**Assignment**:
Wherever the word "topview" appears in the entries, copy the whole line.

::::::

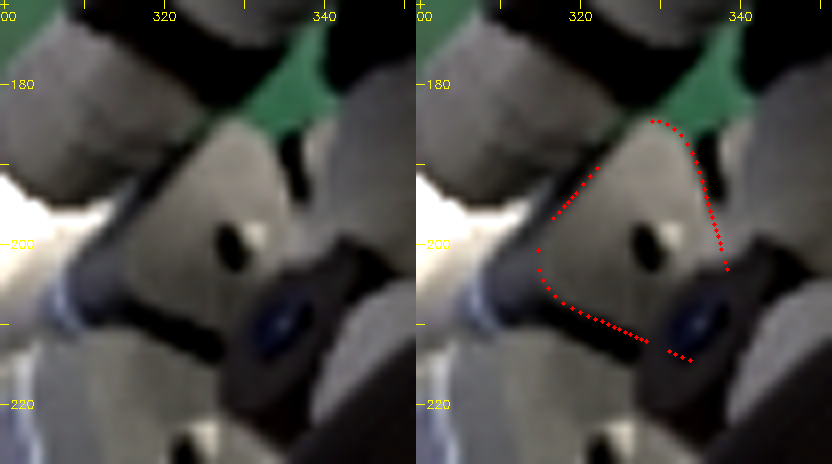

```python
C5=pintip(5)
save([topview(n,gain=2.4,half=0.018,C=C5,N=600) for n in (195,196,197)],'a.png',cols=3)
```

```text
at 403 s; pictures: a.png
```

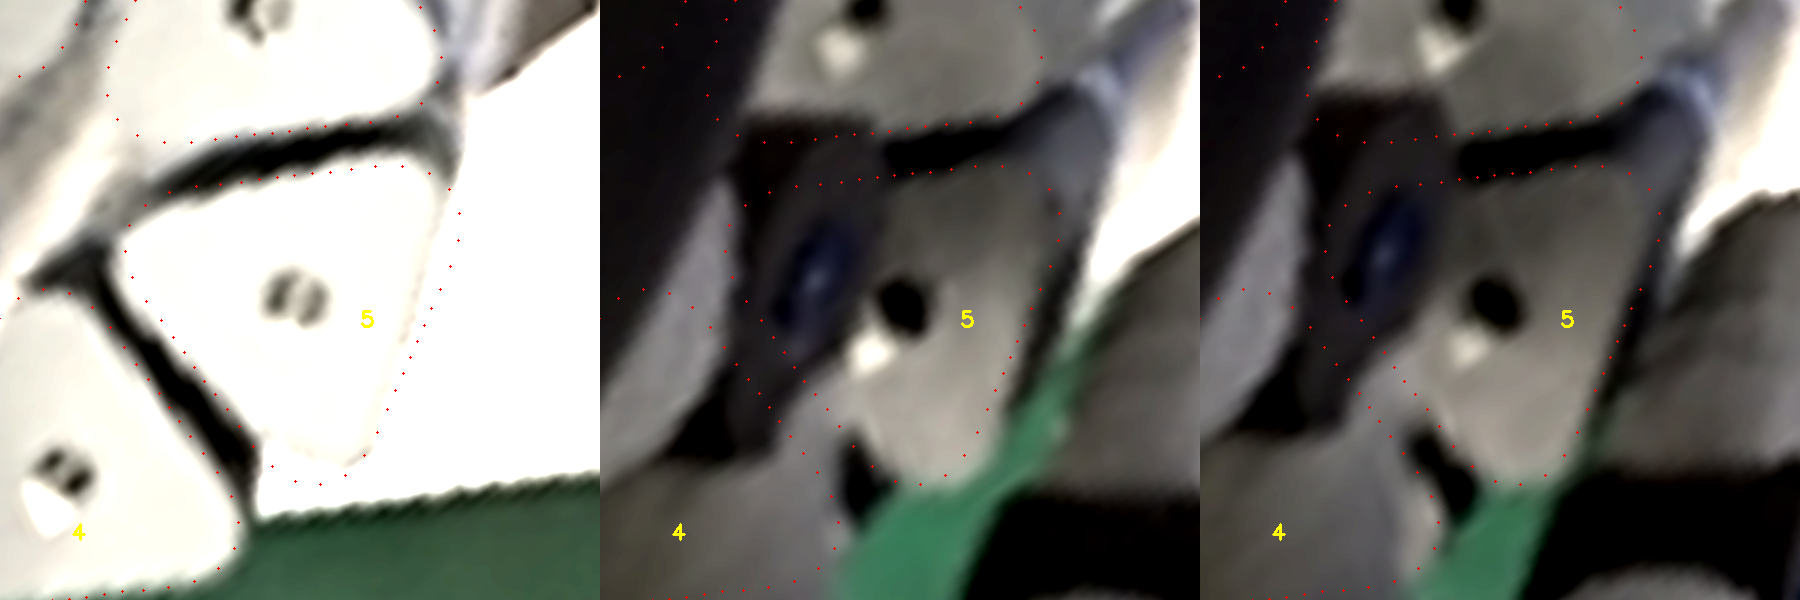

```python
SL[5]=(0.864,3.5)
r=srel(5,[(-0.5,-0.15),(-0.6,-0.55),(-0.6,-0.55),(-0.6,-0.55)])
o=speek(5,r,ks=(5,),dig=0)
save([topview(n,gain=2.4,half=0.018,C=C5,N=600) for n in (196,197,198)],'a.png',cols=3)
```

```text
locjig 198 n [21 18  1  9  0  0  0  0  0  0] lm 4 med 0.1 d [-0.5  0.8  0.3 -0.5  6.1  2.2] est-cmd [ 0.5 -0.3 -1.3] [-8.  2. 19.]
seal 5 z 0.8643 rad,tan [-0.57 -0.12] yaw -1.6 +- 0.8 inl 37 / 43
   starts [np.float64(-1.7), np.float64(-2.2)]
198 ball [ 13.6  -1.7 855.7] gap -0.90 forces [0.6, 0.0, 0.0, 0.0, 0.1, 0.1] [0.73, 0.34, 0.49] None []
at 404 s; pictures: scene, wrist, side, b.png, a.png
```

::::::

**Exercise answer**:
save([topview(n,gain=2.4,half=0.018,C=C5,N=600) for n in (195,196,197)],'a.png',cols=3)
save([topview(n,gain=2.4,half=0.018,C=C5,N=600) for n in (196,197,198)],'a.png',cols=3)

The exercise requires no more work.